Question of the Week: 7/23/2008
In past NEoWave TRADING reports you have talked about market declines being faster than rallies or vice versa. Can you explain how you determine such things?
Answer:
It is a NEoWave axiom that markets always move the fastest in the direction of the psychological trend (which can be independent of the price trend). For example, if Gold rallies $100 in 100 days, then declines $50 in the next 100 days, the psychological trend is up.
Where NEoWave diverges from orthodox Elliott Wave, and most practitioners of technical analysis, is that this concept holds true EVEN IF the move in the direction of the trend is smaller. For example, if Gold rallies $100 in 100 days, and then is followed by a $150 decline over 200 days, NEoWave still assumes the psychological "trend" is UP because the $100 up move has a greater price/time ratio.
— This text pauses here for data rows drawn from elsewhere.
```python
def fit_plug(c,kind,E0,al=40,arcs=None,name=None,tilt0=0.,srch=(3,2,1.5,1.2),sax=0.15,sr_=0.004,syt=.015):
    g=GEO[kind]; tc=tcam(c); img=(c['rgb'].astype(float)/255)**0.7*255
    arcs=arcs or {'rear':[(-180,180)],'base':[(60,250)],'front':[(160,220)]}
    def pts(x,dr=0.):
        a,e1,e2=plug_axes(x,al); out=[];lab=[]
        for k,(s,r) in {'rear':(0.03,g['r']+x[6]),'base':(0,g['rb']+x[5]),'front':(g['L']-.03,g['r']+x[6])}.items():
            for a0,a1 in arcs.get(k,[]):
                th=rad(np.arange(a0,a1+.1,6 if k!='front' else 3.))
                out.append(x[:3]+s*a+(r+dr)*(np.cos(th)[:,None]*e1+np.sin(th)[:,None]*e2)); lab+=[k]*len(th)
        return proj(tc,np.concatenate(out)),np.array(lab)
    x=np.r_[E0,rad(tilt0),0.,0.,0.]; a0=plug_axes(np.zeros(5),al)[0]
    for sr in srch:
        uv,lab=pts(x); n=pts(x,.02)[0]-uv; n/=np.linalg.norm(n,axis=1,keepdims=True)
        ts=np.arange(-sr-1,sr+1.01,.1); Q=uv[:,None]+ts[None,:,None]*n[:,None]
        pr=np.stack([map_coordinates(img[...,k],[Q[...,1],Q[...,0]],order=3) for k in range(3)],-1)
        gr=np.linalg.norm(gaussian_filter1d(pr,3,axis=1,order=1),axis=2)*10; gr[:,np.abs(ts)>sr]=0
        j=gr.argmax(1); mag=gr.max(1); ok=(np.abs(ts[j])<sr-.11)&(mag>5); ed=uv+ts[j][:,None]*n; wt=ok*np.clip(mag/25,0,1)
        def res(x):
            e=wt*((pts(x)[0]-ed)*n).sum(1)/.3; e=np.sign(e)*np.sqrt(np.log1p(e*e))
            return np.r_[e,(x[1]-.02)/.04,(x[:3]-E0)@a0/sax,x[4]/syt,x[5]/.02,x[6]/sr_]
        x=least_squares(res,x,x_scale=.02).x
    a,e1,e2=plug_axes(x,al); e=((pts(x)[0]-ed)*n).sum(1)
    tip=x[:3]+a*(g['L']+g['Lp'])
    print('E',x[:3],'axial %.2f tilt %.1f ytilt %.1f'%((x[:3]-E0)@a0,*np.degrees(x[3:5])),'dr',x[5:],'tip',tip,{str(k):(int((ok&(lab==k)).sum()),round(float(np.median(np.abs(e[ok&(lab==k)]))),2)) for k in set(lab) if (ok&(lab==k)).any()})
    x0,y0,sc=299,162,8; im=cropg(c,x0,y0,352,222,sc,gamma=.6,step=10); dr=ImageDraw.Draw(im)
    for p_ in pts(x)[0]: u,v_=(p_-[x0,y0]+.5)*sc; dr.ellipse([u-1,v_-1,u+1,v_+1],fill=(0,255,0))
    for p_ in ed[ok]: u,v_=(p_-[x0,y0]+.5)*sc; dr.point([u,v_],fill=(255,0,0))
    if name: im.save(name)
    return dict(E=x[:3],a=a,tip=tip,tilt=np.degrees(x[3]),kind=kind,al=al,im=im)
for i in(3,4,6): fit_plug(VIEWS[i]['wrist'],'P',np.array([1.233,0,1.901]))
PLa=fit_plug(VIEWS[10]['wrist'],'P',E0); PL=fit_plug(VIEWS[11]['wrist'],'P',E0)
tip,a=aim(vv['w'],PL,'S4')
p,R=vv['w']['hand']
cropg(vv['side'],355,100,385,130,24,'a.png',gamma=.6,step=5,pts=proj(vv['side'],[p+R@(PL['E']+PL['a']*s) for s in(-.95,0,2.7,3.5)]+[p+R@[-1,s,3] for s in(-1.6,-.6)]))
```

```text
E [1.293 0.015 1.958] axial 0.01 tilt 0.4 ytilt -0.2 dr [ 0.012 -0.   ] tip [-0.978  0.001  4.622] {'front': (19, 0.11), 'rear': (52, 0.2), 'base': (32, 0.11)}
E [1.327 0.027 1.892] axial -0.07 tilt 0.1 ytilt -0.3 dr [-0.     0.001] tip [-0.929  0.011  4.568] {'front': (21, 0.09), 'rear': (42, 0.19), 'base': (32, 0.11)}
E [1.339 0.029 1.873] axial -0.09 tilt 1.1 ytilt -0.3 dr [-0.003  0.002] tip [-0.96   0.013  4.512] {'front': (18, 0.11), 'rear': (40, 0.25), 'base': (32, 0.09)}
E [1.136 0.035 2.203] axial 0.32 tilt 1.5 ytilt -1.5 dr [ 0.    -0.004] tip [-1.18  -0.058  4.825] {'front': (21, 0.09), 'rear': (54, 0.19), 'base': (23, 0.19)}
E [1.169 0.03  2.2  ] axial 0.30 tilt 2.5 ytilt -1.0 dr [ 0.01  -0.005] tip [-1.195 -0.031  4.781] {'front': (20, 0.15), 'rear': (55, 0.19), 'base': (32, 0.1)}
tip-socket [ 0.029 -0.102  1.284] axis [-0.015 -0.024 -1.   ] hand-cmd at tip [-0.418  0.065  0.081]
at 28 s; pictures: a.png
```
Under NEoWave, the faster $100 move is "with the trend" (probably wave-A of a Flat in this case) even though it is smaller in price. The $150 move is slower, so usually "counter-trend" and will probably wave-B of a Flat in this situation.
When I study wave charts, what is MOST important and what I look for first is the largest, fastest move on the chart. That is where I then begin my analysis. From there I make the assumption that largest, fastest move is WITH the trend (which means it must be wave-1, 3, 5, A, C, E, G or I and cannot be wave-2, 4, B, D, F, H or X). By applying time and retracement rules to what is left, you can almost always begin your wave analysis from the right place with the correct labels. This is the reason I virtually never have alternate wave counts on my Forecasting services (unlike most orthodox Elliott Wave practitioners) and why my wave counts usually stay on track for such long periods.